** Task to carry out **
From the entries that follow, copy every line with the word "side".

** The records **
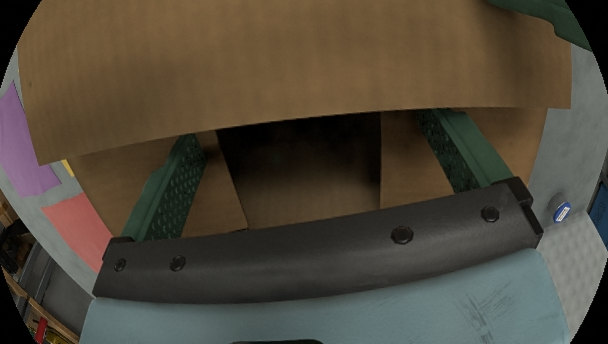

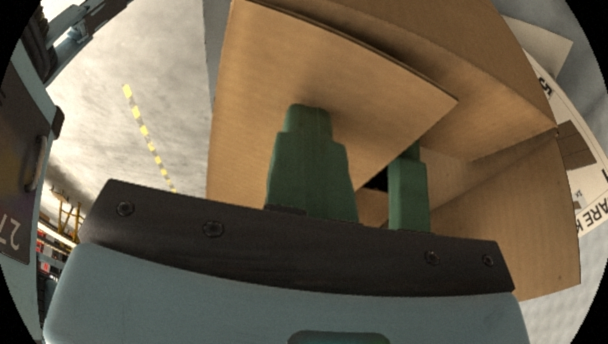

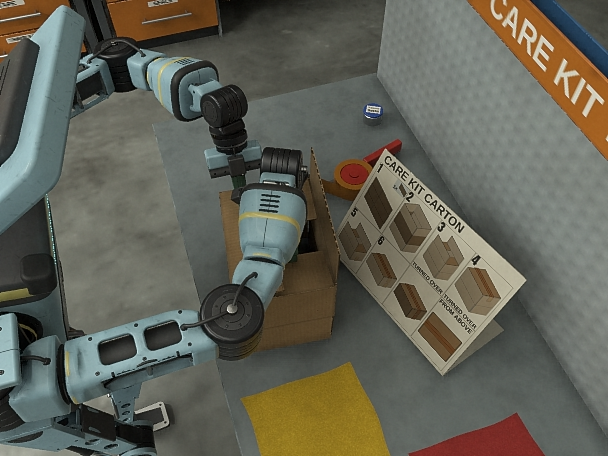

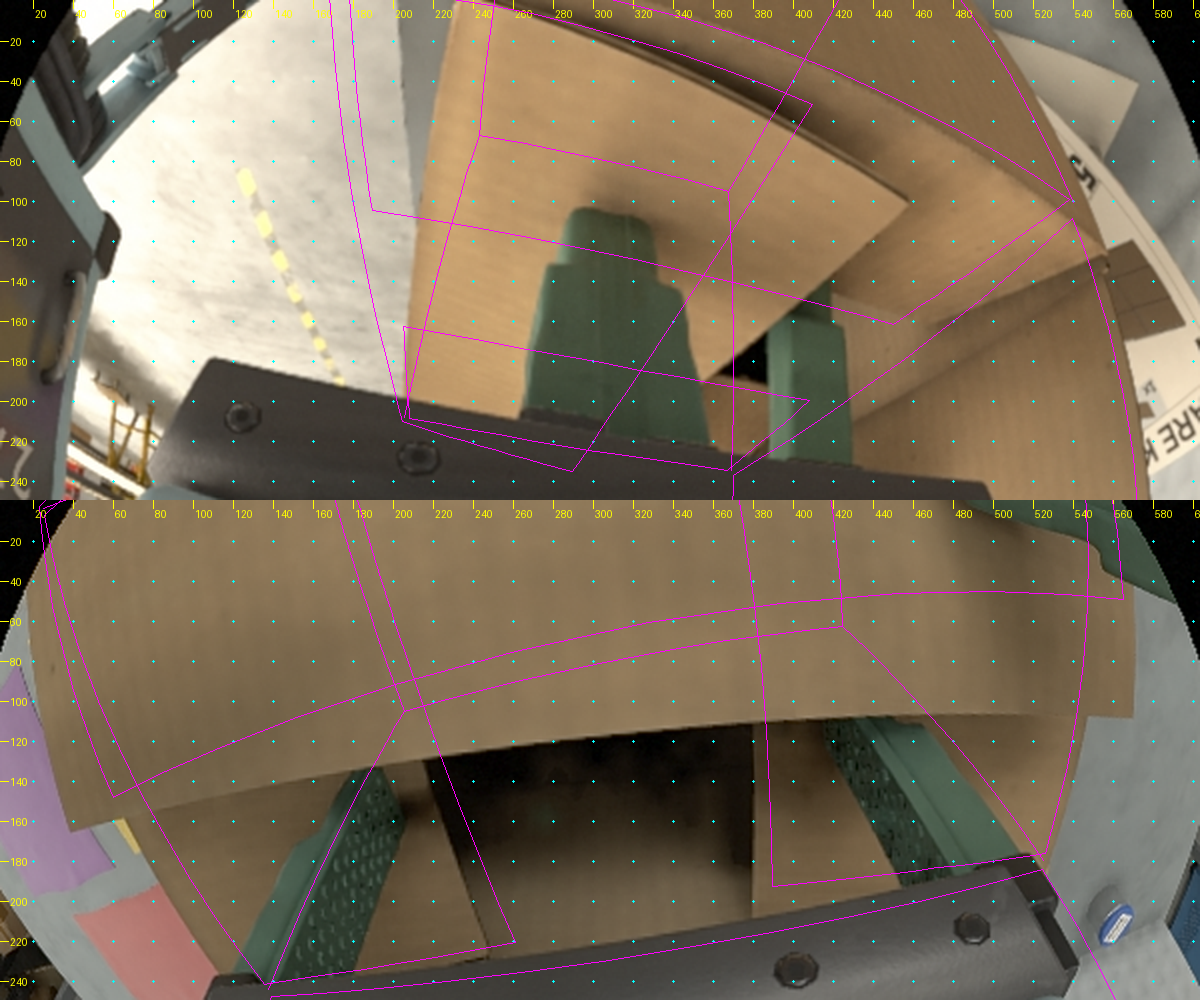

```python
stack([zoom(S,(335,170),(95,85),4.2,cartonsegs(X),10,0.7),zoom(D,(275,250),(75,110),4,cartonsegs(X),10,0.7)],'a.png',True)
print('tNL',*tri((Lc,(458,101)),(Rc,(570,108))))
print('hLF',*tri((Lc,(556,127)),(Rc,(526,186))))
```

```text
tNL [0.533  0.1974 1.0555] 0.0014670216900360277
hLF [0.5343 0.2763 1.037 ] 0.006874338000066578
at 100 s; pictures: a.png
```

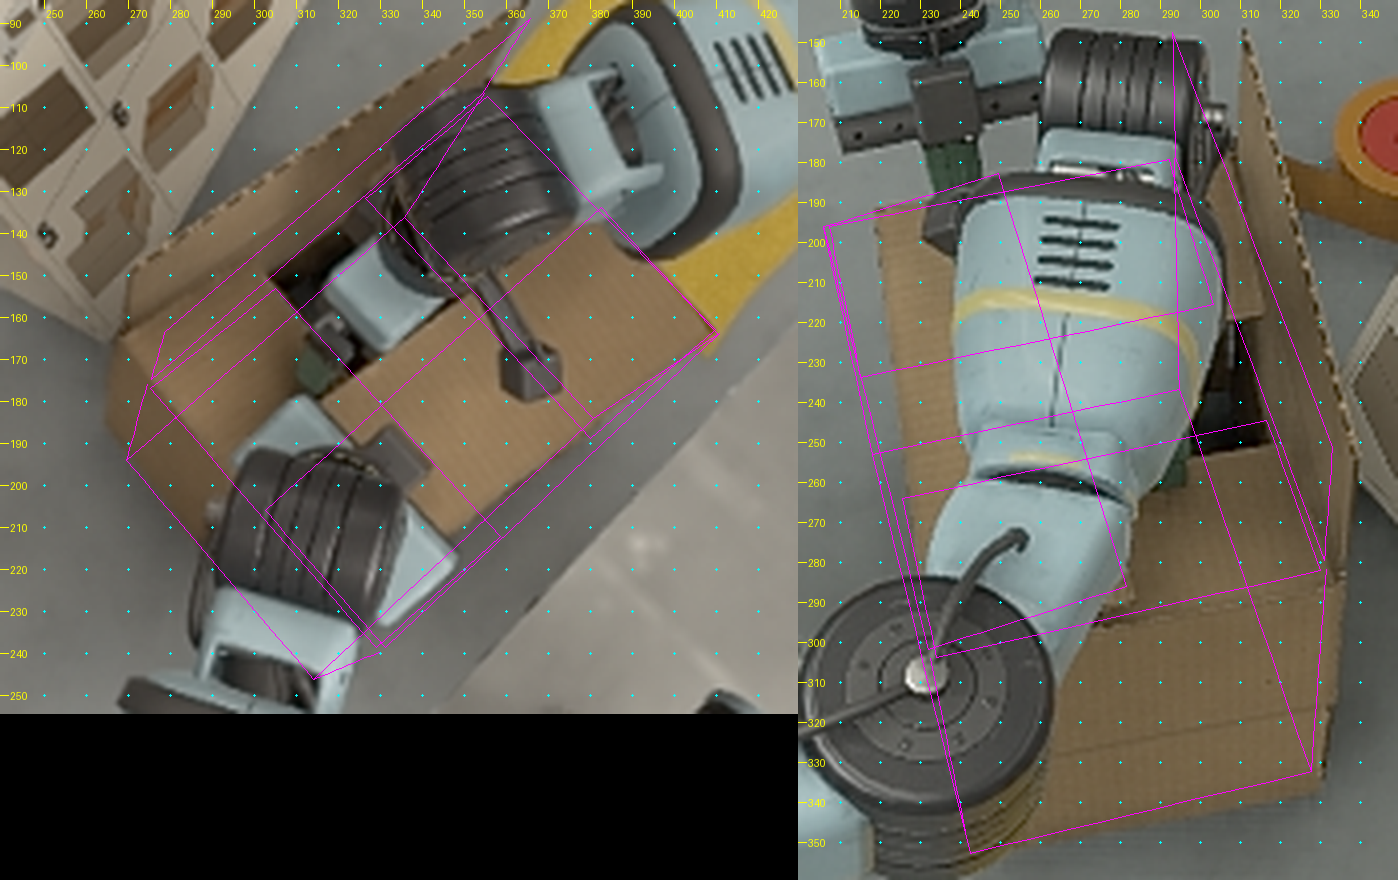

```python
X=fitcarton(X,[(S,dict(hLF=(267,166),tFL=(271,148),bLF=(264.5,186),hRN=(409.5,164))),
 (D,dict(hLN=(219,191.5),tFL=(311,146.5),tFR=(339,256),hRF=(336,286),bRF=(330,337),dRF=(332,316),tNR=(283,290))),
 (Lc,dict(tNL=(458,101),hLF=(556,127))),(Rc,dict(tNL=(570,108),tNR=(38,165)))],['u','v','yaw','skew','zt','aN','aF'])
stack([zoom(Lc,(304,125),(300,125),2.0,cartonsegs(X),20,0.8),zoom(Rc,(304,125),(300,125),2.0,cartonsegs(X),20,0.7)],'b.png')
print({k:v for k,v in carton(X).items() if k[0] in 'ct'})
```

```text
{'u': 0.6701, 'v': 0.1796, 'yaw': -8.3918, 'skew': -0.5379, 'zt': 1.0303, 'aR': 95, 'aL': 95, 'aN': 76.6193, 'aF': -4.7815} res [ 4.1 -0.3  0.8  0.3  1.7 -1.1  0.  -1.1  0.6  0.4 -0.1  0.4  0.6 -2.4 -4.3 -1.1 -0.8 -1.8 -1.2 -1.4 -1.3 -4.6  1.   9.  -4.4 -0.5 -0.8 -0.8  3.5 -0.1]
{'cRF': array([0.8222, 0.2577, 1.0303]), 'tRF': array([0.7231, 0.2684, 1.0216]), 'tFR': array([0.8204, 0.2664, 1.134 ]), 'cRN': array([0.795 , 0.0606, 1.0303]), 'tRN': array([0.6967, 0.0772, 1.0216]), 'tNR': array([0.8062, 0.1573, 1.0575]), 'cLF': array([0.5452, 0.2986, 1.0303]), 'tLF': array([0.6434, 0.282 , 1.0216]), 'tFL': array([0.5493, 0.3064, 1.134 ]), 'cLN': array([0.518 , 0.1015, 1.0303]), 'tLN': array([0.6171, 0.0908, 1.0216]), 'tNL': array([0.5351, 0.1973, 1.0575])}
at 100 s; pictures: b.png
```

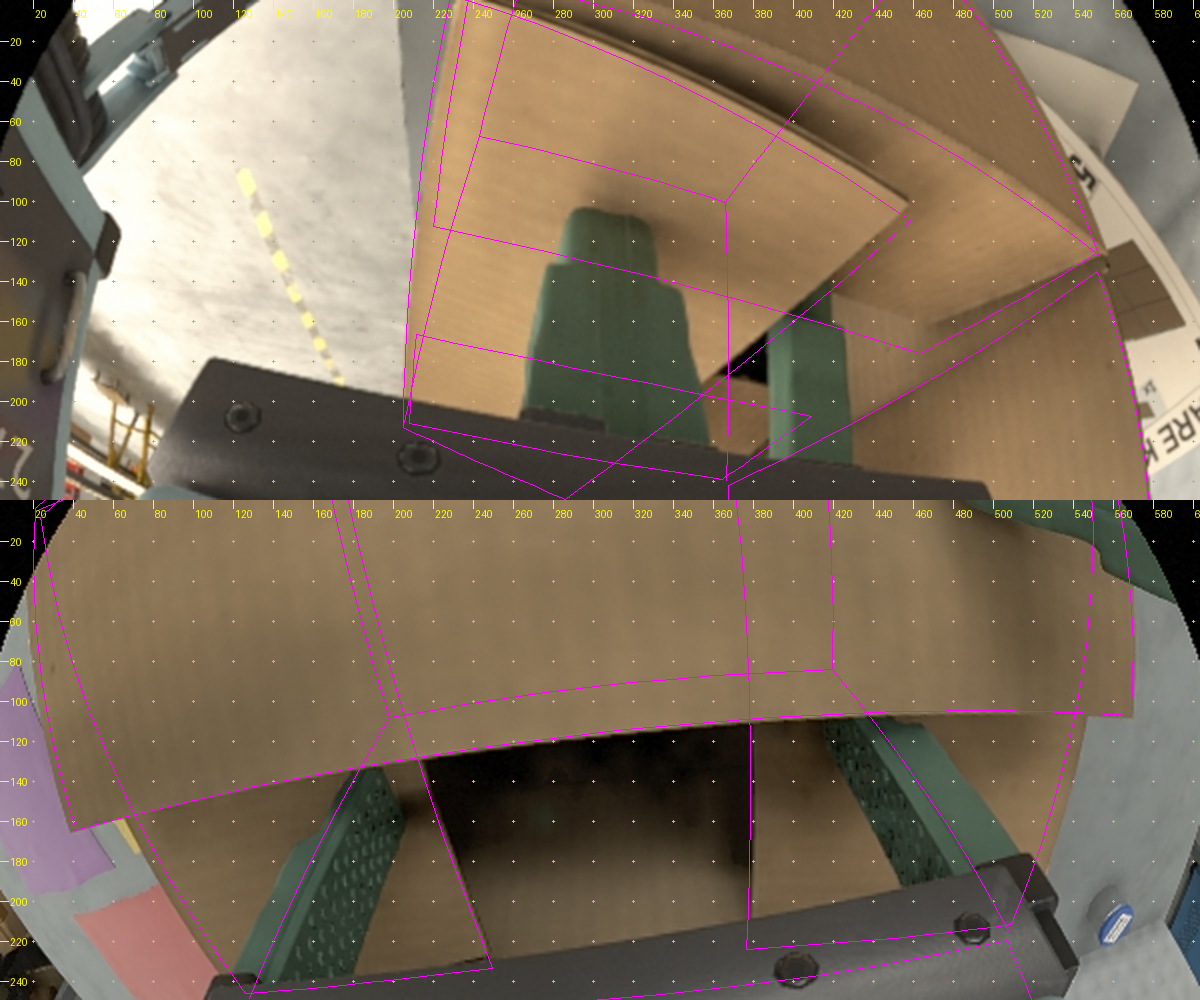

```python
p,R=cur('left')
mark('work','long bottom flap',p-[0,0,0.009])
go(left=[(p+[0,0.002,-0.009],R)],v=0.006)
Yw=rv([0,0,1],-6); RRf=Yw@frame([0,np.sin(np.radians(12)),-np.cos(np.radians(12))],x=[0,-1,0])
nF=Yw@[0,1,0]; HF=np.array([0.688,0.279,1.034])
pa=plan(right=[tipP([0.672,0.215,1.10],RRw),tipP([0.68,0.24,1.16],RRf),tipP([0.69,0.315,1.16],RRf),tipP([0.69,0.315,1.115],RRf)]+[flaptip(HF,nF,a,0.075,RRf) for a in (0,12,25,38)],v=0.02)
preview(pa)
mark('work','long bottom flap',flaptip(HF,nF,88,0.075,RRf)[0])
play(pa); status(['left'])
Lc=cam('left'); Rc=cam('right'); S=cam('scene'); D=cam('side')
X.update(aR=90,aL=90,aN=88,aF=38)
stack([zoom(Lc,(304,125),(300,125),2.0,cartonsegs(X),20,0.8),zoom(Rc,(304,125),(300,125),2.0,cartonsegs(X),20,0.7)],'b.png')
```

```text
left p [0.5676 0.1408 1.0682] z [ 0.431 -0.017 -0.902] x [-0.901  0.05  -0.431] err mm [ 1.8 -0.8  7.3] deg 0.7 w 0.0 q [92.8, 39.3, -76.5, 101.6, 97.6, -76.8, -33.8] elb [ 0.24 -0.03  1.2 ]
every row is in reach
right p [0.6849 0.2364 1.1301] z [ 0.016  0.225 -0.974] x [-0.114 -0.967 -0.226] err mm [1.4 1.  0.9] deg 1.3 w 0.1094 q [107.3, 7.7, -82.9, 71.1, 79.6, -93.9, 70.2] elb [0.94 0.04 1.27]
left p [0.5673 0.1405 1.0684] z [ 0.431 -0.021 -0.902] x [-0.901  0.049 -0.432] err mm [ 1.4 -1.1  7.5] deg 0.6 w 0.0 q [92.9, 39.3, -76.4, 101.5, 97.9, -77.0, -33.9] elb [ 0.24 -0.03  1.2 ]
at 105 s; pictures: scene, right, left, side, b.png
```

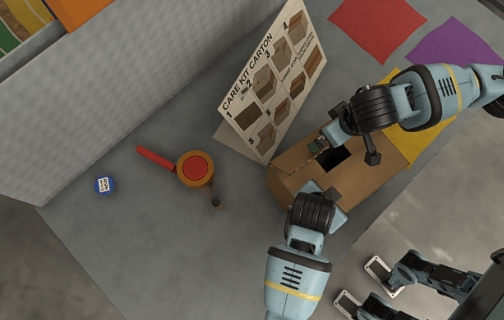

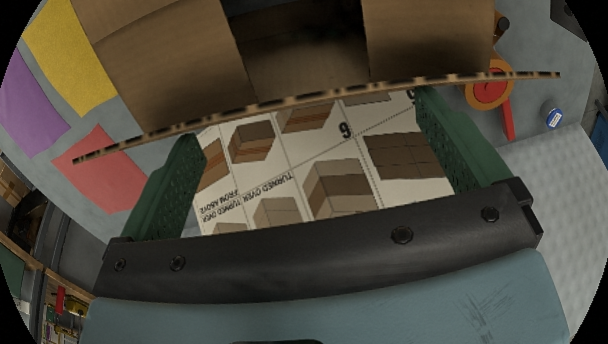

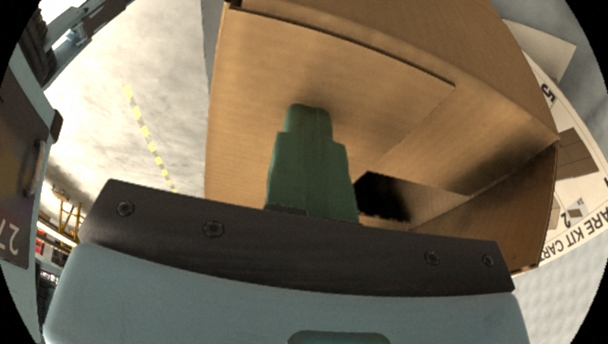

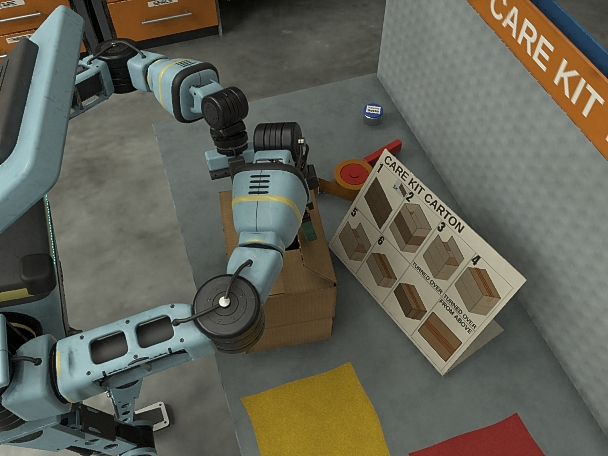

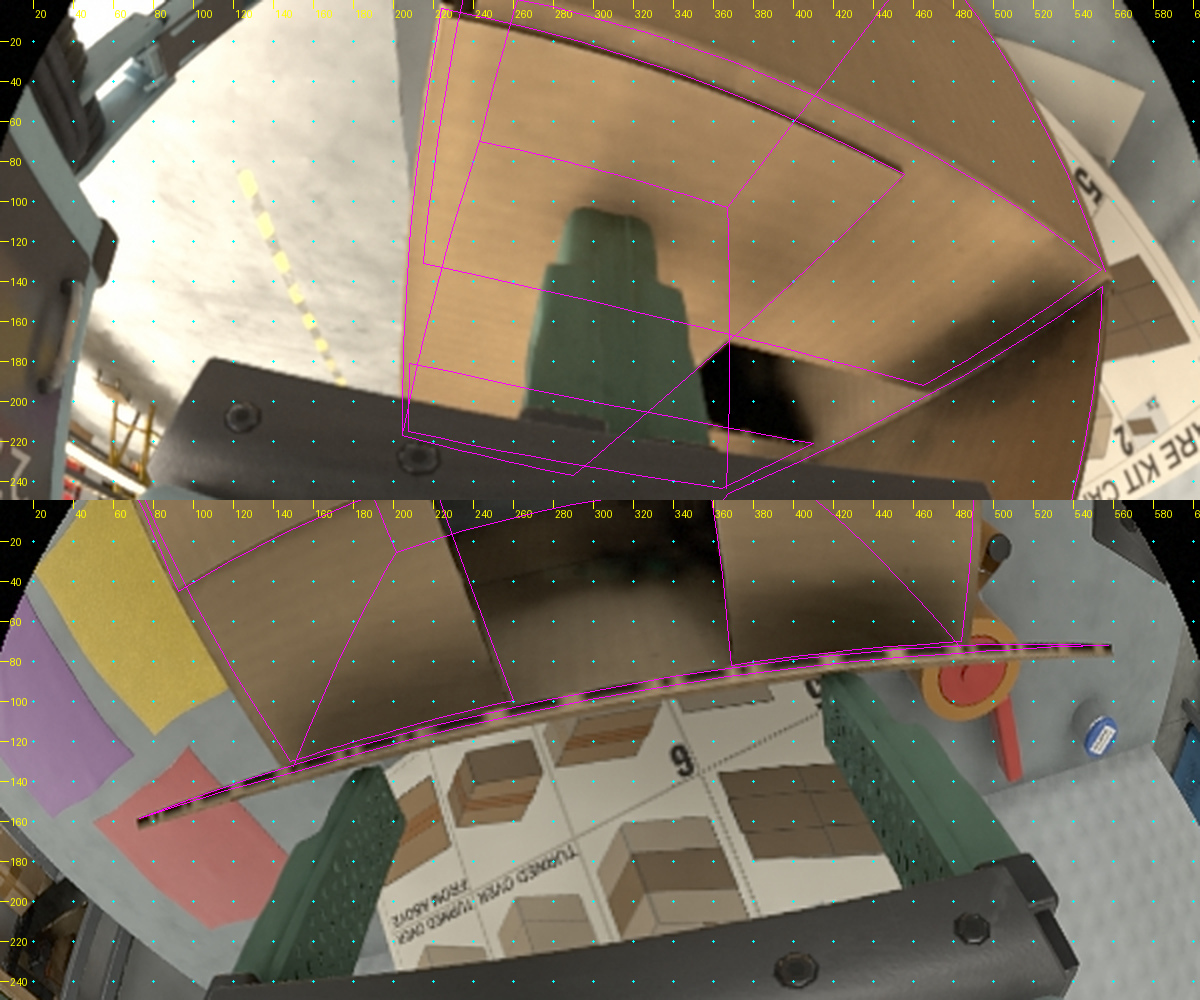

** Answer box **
Lc=cam('left'); Rc=cam('right'); S=cam('scene'); D=cam('side')
at 105 s; pictures: scene, right, left, side, b.png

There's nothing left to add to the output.